At the same time, it’s difficult to mathematically map the impact of stay-at-home orders or school closures – modelers have to make educated guesses about how much these measures are actually reducing the spread of disease. Moreover, in a huge state such as California, the models are not able to accurately capture the many local trends. California issued a statewide sheltering order on 19 March, but several Bay Area counties enacted the policy a bit earlier. Newsom limited large gatherings on 11 March. On the 12th, Disney Parks closed and sports events were cancelled.
It could be that California’s model does not fully take into account the impact of those early, piecemeal measures that slowed the spread, Hanage noted. “The way to use models is to think of them as a guide,” he said. “They are possible futures – futures that can change based on the choices we make.”
So, how can we figure out when it’s safe to emerge from isolation?
“As I like to say, all models are wrong, some models are useful,” said Art Reingold, who heads the epidemiology and biostatistics division at UC Berkeley’s school of public health. It’s nearly impossible to divine how many will die, and when exactly the death toll will peak, he noted — the only way to know if California’s outbreak will max out tomorrow, or next month is to wait and see.
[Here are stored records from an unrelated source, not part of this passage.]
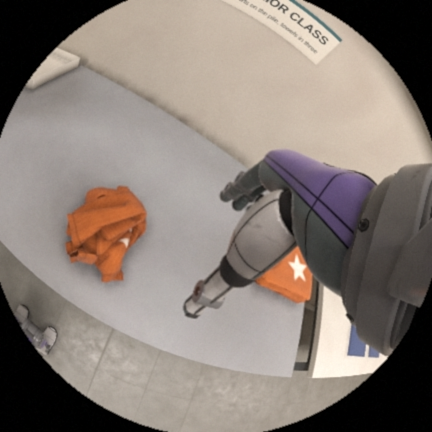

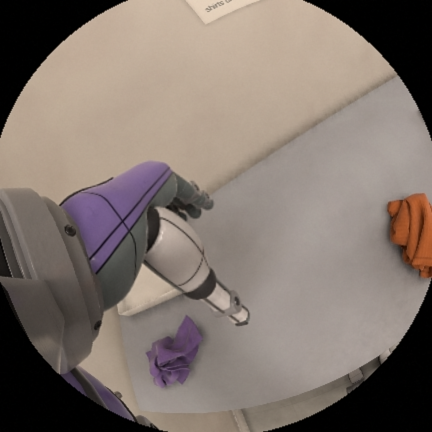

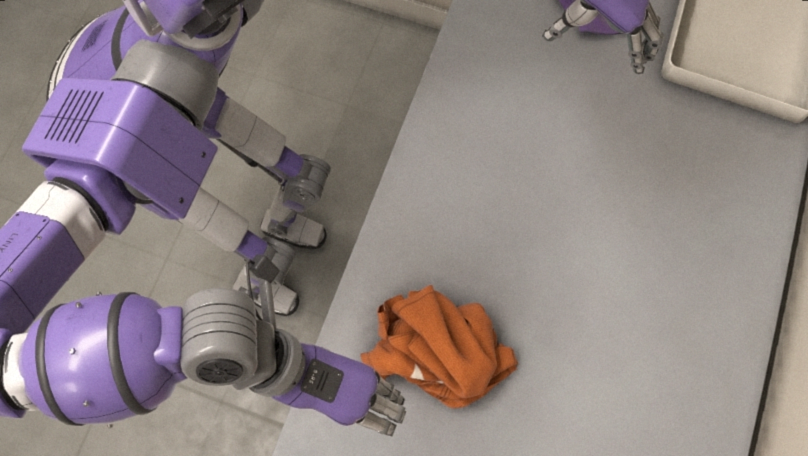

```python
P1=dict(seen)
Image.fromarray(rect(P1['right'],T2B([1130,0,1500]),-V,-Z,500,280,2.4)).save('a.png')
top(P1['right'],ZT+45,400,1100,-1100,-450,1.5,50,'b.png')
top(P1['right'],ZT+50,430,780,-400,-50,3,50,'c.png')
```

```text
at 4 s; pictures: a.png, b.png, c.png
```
In the meantime, public health officials and the general public would do well to pay attention to the actual numbers of hospitalizations and deaths, Reingold added.
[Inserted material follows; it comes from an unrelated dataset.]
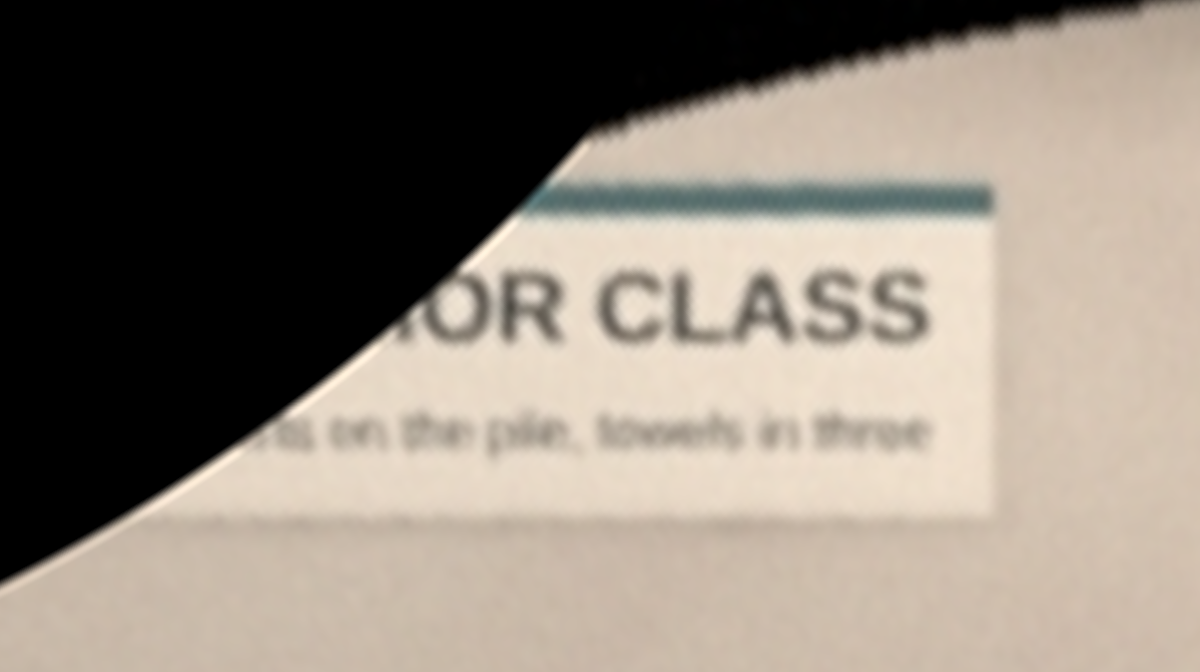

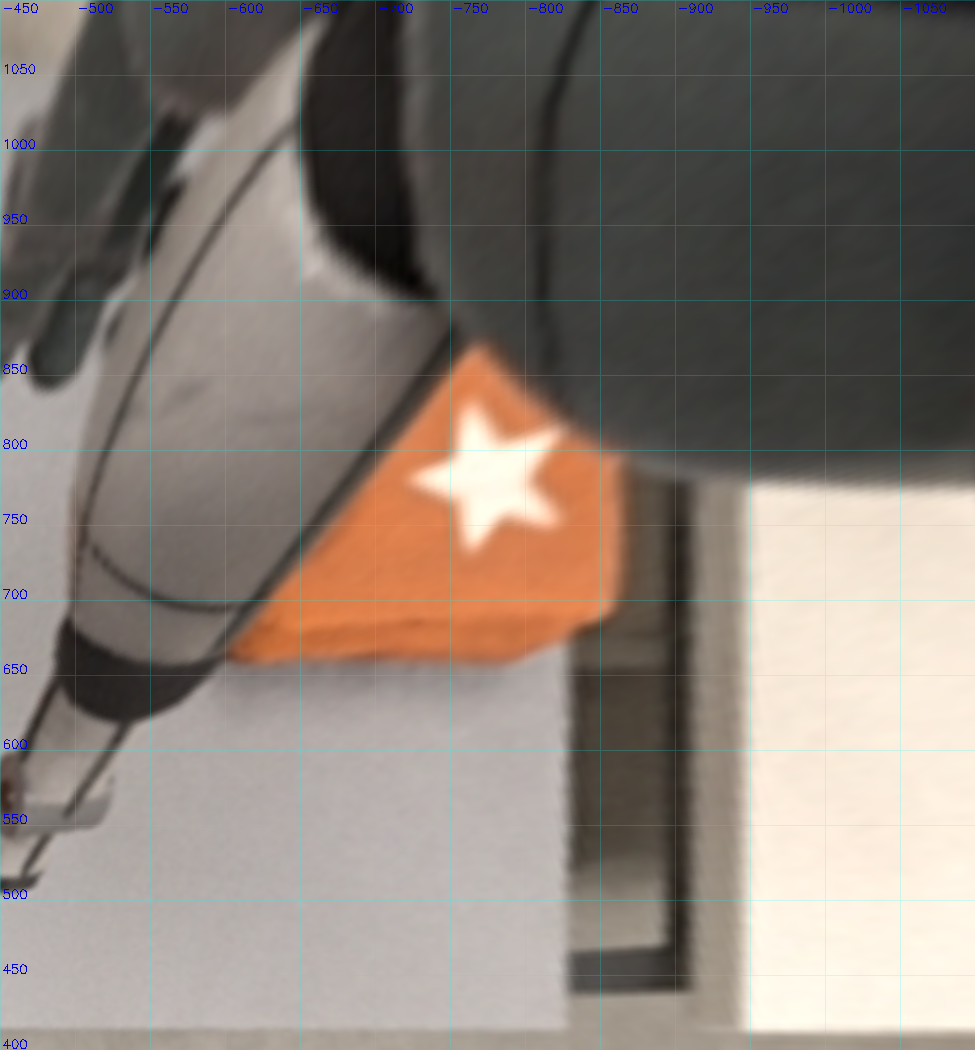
“In California, we’re obviously not seeing the kind of dreadful situation we’re seeing in New York,” he said. “And I am optimistic that whenever the peak is, that our early social distancing measures have had an impact, and helped bring down the number of hospitalizations and deaths.”
As the state seeks to ease distancing measures and return to normal operations, testing could be key.
“As we look to reopen, we should have in place a system where we can much more easily, quickly test more people,” Reingold said. “Then we can determine who is infected, isolate those individuals and the people they were in contact with.” Californians could eventually begin to leave their homes more, and slowly reopen businesses, so long as the most vulnerable and more virulent keep safely sequestered, according to Reingold.
Related: California enters ‘optimistic’ phase but coronavirus restrictions won’t ease soon
While the state grapples with test kit shortages and backlogs, “you don’t need to test a lot of people to estimate the prevalence of infections,” said John Ioannidis, an epidemiologist at Stanford University. He and his colleagues at Stanford have been investigating how many people in Santa Clara county, where the university is located, may have developed immunity to the virus – based on the presence of antibodies in their blood.
Strategically testing small groups of Californians across the state could help public health officials understand where the virus has spread and how many people are getting sick. “It’s like in political polling – they don’t call every American and ask if they’re voting for this candidate or that one,” Ioannidis said. “We just need to test representative samples of people around the state and country for the virus.”
Hanage noted that another strategy would be to test one group of people, and everyone they came into contact with, and everybody those people come into contact with, and so on. “That would give you a much better picture of the tree distribution of infections,” he said.
As researchers around the country undertake these efforts, “every day, we’ll have more information,” Reingold said. “However frustrating it is that it’s a slow process, we’re learning a lot.”